Болезнь Истории и история болезни
Андрей Ковалев

Дата публикации:  5 Ноября 2004

Недавно имел разговор с Анатолием Осмоловским. Обнаружил, что этот глубоко наивный художник и очень милый человек лелеет надежды на то, что Власть и Деньги обратят наконец свое высокое внимание на современное искусство в целях украшения морды лица на мировой арене. На что мне пришлось ответить, что они сами для себя придумают свое собственное современное искусство. Современное по форме и очень национальное по содержанию. Процесс уже пошел, в связи с чем я порекомендовал товарищу Осмоловскому ознакомиться с моим обзором искусственной жизни, посвященным проекту "Deisis/Предстояние".

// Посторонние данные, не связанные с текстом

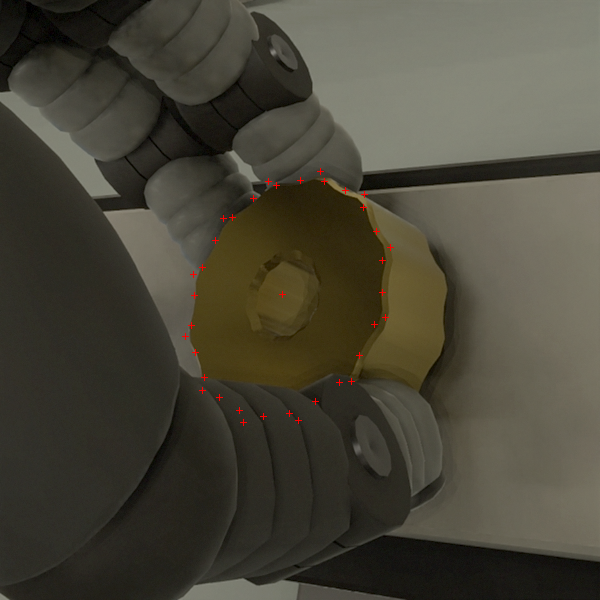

Должен только прибавить: сей грандиозный проект имеет чисто внешнее сходство с соврискусством, поскольку его создатели категорически вытравили саму возможность аналитического подхода. Явление, которое на птичьем наречии именуется дискурсом современного искусства, все же подразумевает определенный уровень рефлексии над средствами производства и способами выражения. Но рефлексия, которая есть основополагающий фактор стилеобразования, в условиях нашей глянцевой стабилизации попадает под решительный запрет. Точно так же нельзя говорить о том, что проект является инструментом новых поисков идентичности. Следует различать природную адекватность аборигена и сложную и ускользающую самоидентичность Клода Леви-Стросса.

А значит, рассмотрение безгранично адекватных общественно-политической ситуации проектов относится скорее к ведомству структурной антропологии. По этой причине академический салон, о котором шла речь в прошлом обзоре, также выпадает из зоны рассмотрения науки об искусстве, поскольку является стопроцентным имперским фольклором.

Вопрос общеполитический; трудно себе представить, например, столь же большую и дорогую выставку критического реализма. На место, которое занимали "Бурлаки на Волге", водружена "Фрина на празднике Элевзина", а "Арест пропагандиста" засунут в дальний угол. Впрочем, следует отметить, что история наша развивалась таким образом, что и социальный критицизм на определенных этапах выливался в чистый салон.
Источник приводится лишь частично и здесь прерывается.